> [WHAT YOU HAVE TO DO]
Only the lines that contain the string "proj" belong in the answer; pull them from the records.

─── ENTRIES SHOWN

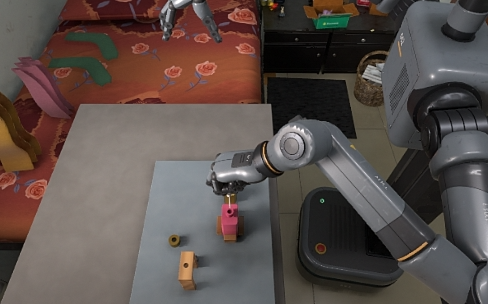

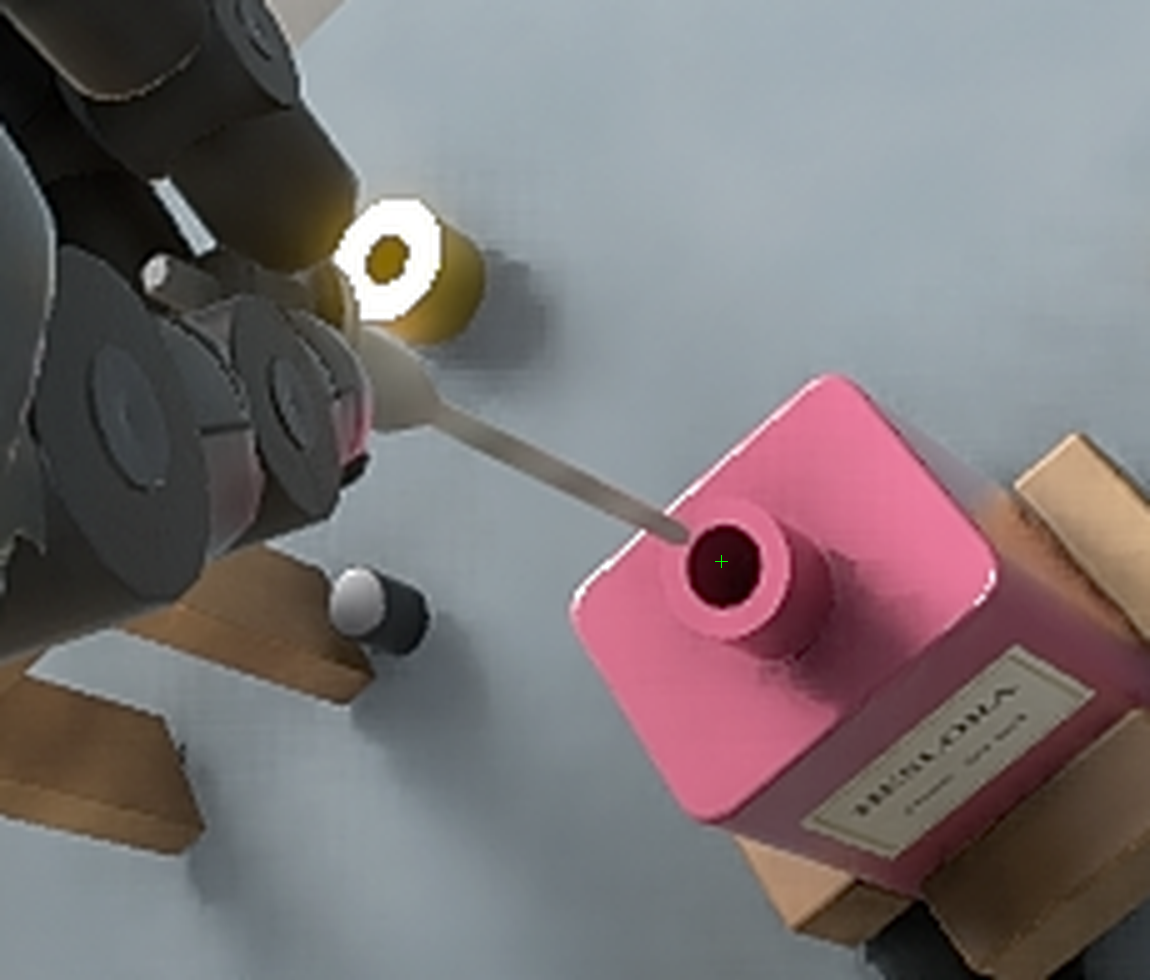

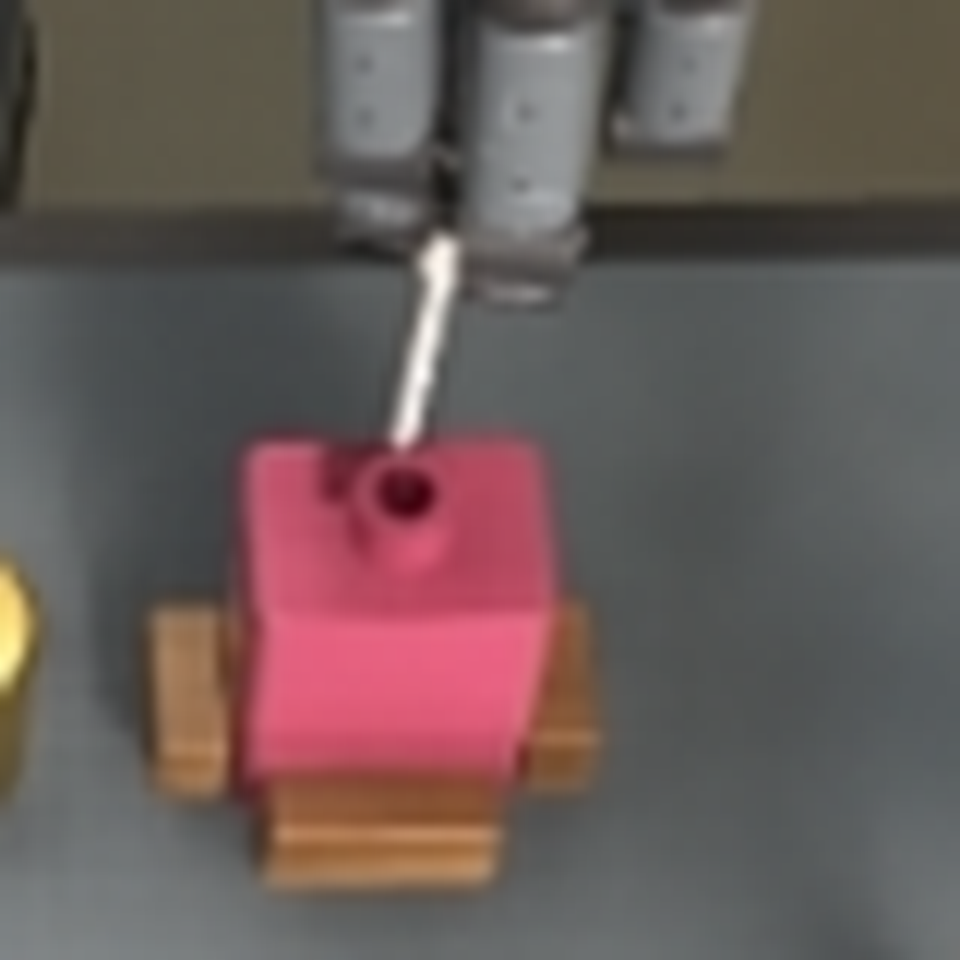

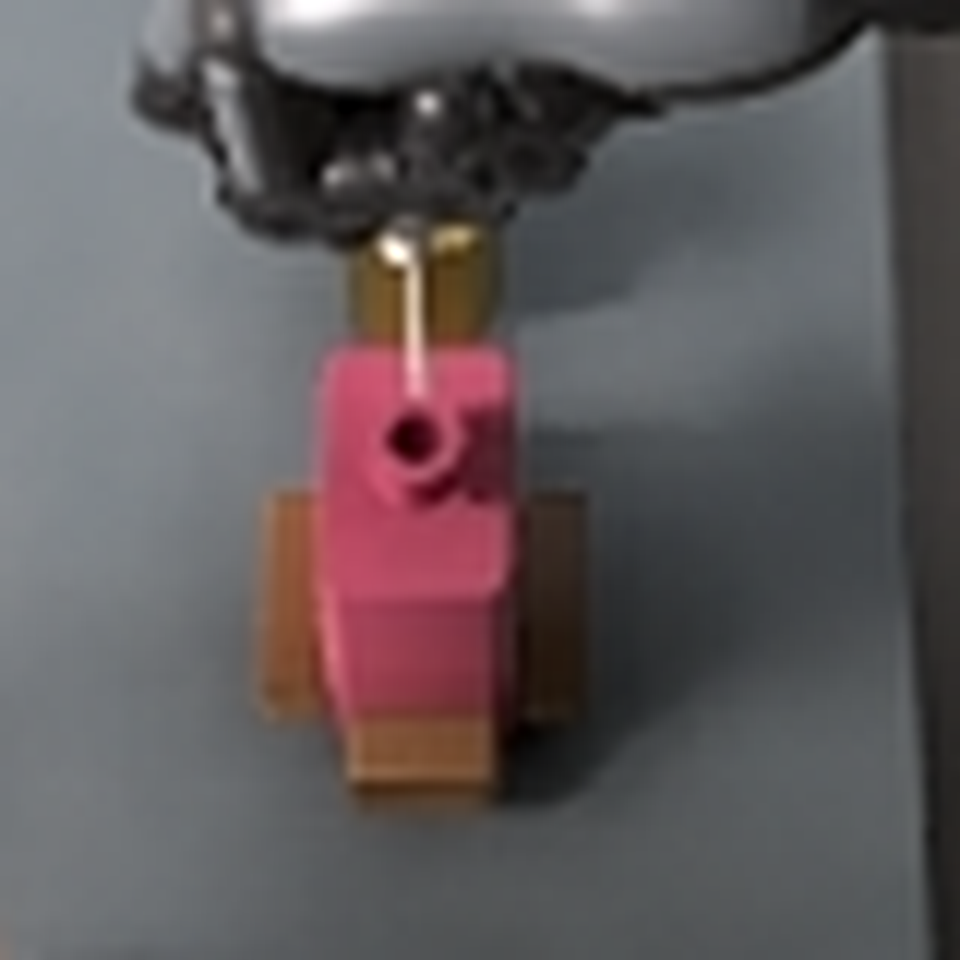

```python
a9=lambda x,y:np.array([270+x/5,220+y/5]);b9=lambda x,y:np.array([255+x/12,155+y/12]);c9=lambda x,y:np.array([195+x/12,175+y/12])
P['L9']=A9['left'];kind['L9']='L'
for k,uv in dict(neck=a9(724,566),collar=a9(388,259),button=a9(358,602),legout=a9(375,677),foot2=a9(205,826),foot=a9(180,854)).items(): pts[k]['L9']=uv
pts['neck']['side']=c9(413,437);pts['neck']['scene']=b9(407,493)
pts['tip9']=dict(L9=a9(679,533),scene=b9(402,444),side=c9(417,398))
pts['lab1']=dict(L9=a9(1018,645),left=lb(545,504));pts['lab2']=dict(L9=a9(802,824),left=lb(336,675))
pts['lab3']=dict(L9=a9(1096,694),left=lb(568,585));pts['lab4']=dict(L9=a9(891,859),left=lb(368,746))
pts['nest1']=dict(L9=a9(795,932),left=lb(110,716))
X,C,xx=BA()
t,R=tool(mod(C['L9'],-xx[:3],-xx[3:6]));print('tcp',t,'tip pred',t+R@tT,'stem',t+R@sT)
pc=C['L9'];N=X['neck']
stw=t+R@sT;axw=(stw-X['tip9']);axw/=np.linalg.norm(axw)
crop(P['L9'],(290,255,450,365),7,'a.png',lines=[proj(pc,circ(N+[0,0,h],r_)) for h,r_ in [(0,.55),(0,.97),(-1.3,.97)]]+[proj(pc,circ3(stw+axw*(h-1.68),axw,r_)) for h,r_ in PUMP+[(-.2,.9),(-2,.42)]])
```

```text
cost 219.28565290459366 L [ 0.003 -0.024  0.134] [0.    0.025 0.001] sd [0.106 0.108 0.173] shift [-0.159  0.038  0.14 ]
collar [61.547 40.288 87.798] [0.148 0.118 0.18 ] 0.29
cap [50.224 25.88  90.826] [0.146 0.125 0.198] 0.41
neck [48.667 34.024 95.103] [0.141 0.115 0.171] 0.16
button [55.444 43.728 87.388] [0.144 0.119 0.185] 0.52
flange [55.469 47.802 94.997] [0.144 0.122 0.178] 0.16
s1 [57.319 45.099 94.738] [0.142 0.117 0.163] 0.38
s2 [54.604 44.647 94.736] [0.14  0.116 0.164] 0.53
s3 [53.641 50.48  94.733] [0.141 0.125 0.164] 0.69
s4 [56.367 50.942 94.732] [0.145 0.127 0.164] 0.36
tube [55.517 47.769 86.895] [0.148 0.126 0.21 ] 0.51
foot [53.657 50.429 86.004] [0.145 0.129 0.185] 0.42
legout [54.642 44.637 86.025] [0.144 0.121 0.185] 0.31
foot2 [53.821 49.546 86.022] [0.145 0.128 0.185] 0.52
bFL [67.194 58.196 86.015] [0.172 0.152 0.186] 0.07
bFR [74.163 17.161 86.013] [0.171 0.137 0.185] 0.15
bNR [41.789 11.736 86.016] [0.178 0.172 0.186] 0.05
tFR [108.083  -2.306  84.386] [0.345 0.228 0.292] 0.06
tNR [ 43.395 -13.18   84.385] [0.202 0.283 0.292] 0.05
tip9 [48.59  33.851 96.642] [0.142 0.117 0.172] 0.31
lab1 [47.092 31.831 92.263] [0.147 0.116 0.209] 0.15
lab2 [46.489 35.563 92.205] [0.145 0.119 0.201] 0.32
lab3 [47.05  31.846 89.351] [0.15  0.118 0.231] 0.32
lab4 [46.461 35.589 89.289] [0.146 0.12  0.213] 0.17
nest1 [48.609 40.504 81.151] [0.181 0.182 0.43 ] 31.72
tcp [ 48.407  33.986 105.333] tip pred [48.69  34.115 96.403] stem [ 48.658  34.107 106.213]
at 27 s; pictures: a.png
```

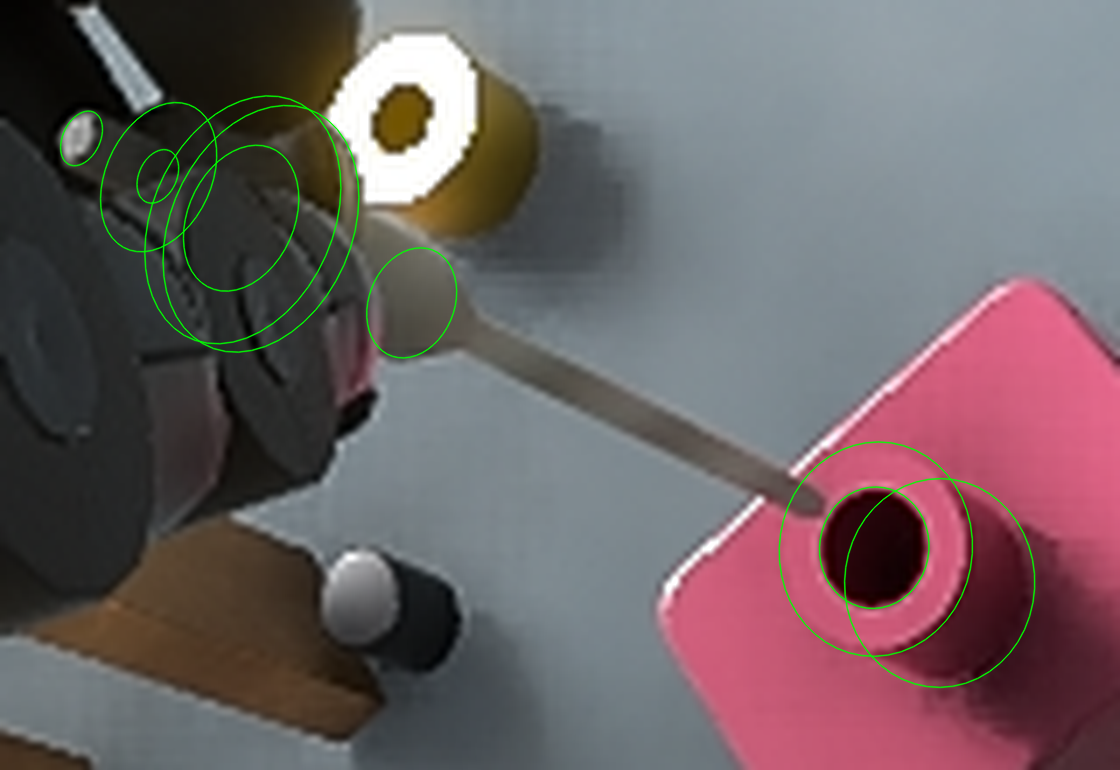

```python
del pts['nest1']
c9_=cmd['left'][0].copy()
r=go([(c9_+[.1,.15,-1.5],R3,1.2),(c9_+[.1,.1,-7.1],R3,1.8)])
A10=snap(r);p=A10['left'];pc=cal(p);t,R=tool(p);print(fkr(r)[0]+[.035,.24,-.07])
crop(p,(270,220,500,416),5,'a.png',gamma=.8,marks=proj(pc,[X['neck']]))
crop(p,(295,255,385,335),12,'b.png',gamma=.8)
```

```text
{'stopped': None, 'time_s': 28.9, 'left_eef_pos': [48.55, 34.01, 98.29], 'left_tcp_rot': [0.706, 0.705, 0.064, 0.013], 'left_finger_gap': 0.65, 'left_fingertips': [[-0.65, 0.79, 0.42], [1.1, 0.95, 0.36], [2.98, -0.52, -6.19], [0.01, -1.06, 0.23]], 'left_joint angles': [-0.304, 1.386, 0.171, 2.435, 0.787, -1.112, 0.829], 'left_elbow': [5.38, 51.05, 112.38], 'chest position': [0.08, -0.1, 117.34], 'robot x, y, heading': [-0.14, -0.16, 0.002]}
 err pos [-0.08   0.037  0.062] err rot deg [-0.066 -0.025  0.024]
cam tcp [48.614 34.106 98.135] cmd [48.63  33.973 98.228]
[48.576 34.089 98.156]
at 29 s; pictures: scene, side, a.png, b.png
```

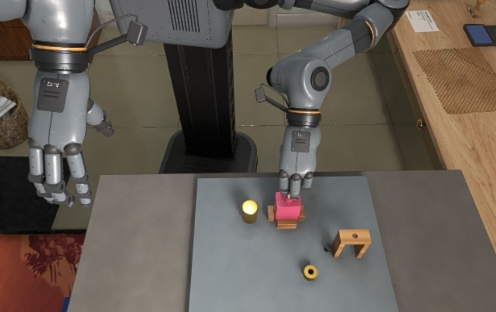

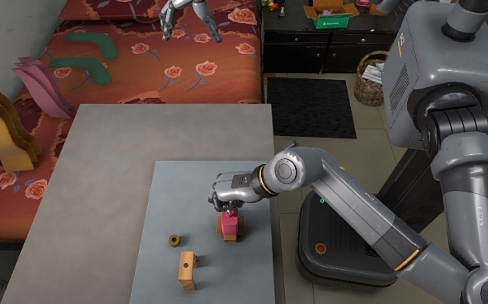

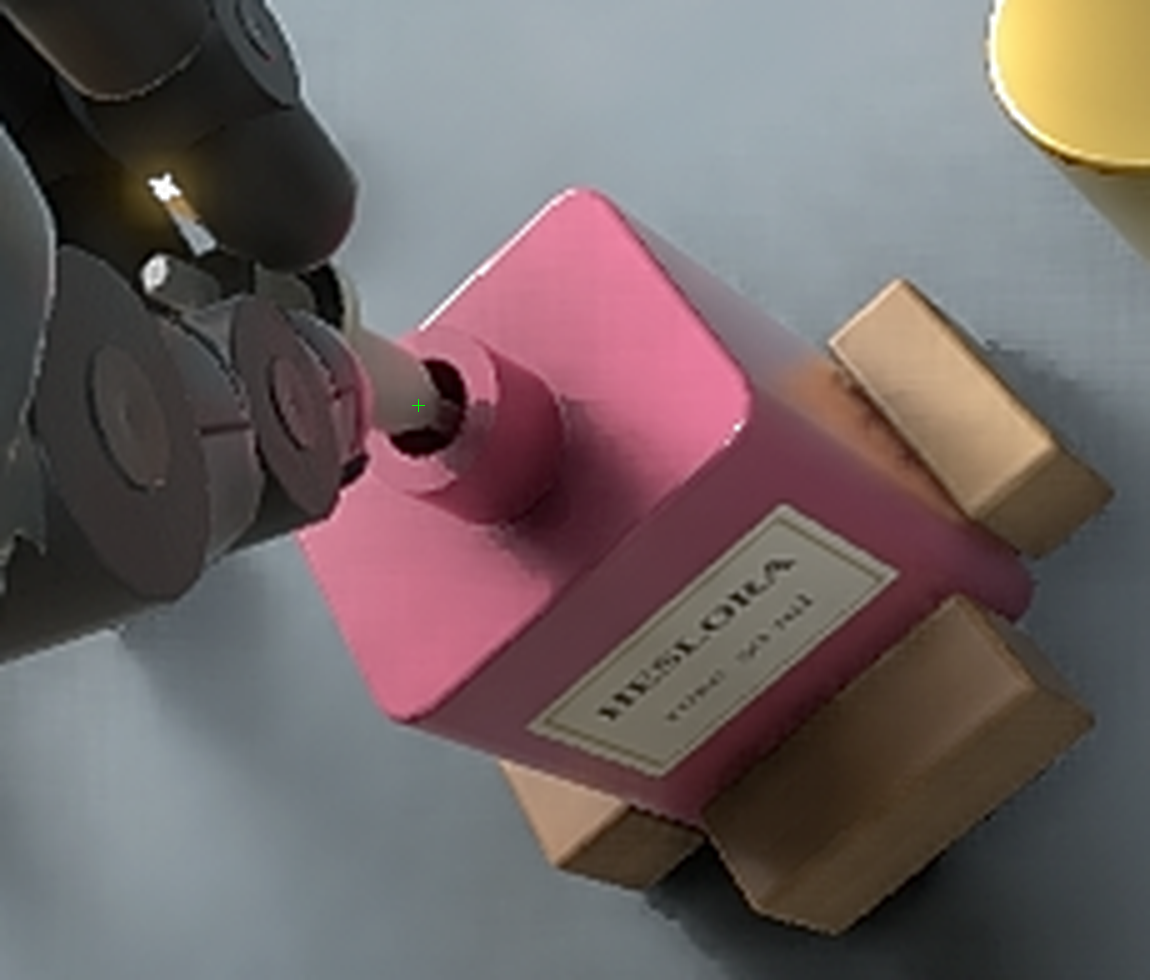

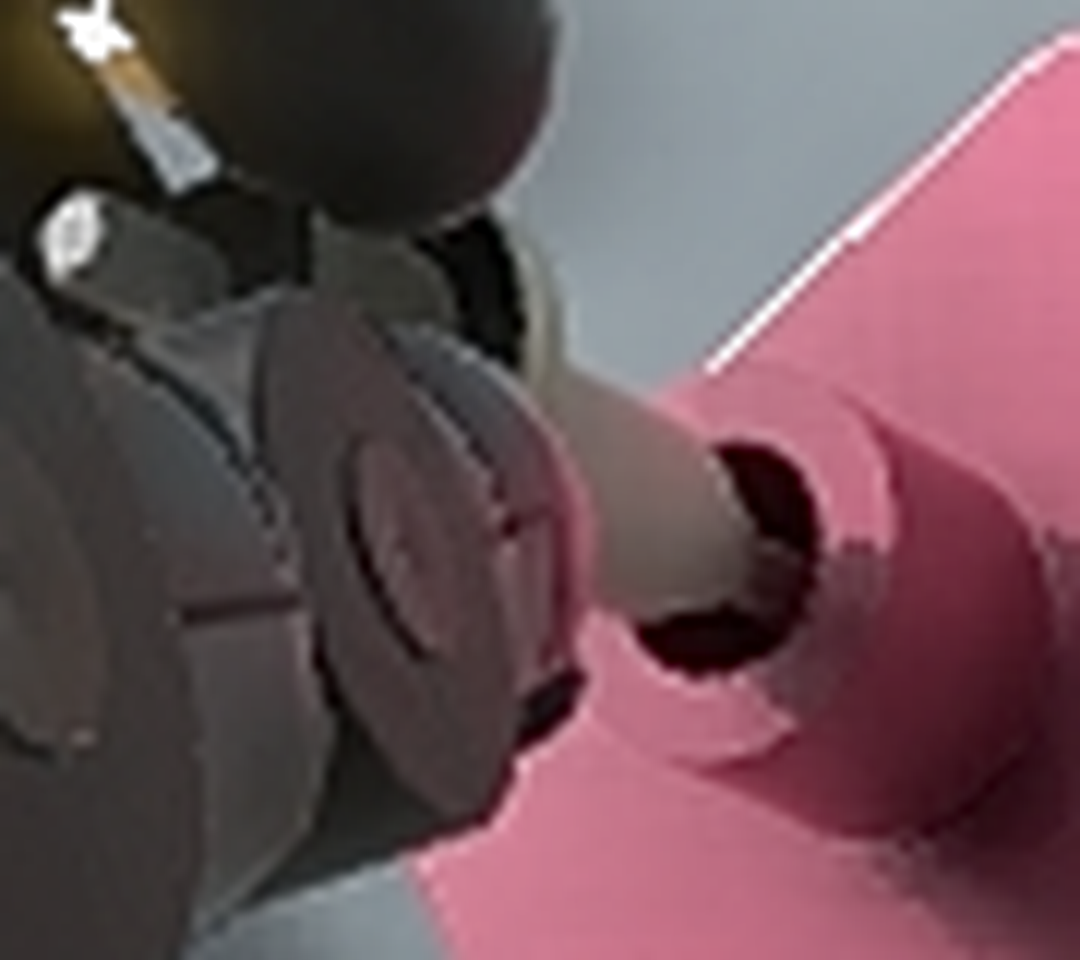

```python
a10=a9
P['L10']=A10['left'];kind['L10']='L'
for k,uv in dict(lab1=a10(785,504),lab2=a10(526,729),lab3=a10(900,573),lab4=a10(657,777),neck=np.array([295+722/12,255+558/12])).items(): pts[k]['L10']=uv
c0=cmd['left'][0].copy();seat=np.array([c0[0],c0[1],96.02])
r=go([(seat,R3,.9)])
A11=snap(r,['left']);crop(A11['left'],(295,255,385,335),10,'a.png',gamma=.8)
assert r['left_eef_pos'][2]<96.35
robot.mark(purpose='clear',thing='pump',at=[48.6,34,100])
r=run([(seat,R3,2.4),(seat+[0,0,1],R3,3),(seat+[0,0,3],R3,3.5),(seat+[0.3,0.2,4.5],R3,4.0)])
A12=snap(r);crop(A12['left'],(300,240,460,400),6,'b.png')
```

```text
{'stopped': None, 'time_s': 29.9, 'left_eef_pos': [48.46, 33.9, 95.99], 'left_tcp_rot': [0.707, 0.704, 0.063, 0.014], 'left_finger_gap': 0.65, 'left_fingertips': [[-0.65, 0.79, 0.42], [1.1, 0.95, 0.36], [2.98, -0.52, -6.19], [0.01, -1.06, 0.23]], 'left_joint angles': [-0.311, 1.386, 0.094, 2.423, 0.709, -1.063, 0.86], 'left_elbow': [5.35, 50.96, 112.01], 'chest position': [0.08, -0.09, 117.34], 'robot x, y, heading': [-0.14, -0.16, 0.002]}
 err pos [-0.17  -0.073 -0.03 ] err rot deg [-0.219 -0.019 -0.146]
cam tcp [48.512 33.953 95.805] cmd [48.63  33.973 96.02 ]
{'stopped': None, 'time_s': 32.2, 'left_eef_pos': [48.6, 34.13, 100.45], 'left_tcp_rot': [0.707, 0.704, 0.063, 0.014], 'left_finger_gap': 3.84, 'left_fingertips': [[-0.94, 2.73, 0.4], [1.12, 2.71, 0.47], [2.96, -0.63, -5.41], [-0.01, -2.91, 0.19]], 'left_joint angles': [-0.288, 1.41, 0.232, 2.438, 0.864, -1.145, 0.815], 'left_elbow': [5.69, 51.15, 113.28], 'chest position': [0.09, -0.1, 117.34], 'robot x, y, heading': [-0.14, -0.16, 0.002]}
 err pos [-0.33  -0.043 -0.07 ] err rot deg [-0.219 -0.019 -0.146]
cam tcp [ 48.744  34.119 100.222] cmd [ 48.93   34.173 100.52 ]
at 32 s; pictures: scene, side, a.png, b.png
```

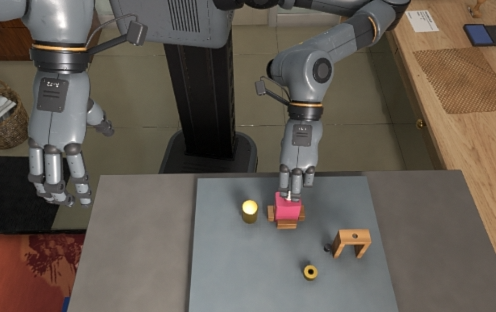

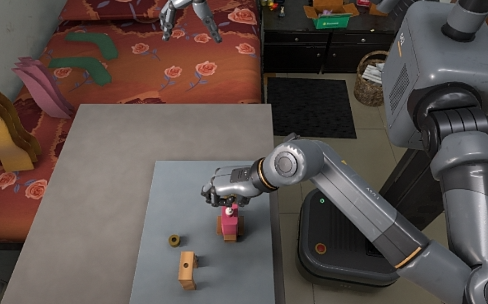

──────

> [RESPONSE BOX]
crop(P['L9'],(290,255,450,365),7,'a.png',lines=[proj(pc,circ(N+[0,0,h],r_)) for h,r_ in [(0,.55),(0,.97),(-1.3,.97)]]+[proj(pc,circ3(stw+axw*(h-1.68),axw,r_)) for h,r_ in PUMP+[(-.2,.9),(-2,.42)]])
crop(p,(270,220,500,416),5,'a.png',gamma=.8,marks=proj(pc,[X['neck']]))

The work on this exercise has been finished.